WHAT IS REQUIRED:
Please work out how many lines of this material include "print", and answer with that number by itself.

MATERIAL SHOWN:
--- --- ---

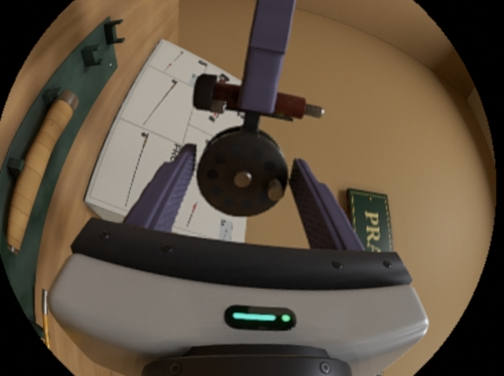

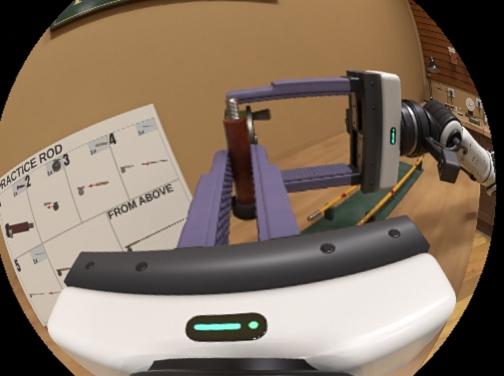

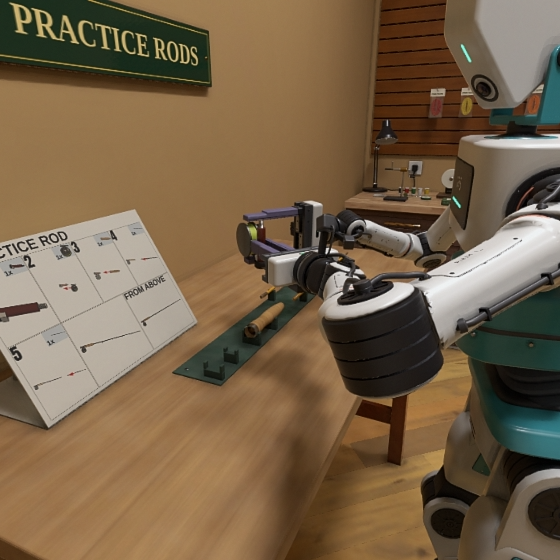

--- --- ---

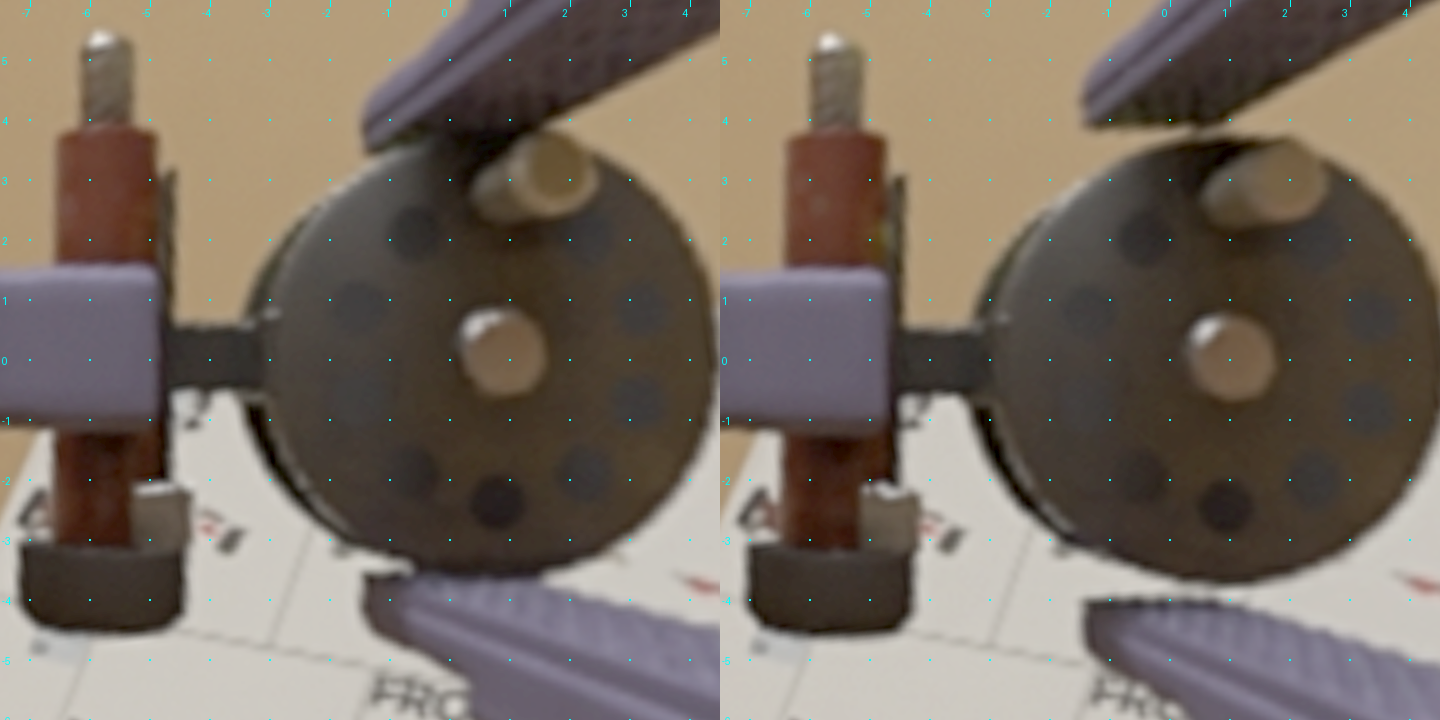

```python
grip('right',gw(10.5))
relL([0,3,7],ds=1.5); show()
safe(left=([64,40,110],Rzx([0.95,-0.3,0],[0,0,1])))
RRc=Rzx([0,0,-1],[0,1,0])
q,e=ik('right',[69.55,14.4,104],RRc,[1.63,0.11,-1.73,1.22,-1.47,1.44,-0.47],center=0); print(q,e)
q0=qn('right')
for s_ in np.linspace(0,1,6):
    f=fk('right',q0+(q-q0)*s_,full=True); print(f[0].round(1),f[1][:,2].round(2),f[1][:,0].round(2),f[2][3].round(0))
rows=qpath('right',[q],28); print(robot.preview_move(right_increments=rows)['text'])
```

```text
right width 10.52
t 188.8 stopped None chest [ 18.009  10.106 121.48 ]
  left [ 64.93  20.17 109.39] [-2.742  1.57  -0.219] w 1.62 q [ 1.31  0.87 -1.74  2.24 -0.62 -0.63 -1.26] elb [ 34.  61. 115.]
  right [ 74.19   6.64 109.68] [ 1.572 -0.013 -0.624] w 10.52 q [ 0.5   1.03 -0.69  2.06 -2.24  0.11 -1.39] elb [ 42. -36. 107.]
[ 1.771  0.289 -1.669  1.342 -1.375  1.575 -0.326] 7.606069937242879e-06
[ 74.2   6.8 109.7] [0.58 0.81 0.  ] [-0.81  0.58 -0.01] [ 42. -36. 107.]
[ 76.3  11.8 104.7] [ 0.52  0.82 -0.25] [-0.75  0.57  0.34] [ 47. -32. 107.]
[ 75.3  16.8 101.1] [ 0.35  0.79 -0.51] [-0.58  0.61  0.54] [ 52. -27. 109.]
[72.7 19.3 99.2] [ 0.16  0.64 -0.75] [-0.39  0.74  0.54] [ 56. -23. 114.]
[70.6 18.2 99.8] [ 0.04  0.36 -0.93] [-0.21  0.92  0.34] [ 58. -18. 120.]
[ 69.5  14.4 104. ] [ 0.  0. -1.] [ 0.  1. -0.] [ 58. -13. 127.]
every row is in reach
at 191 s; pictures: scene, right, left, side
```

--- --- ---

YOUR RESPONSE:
3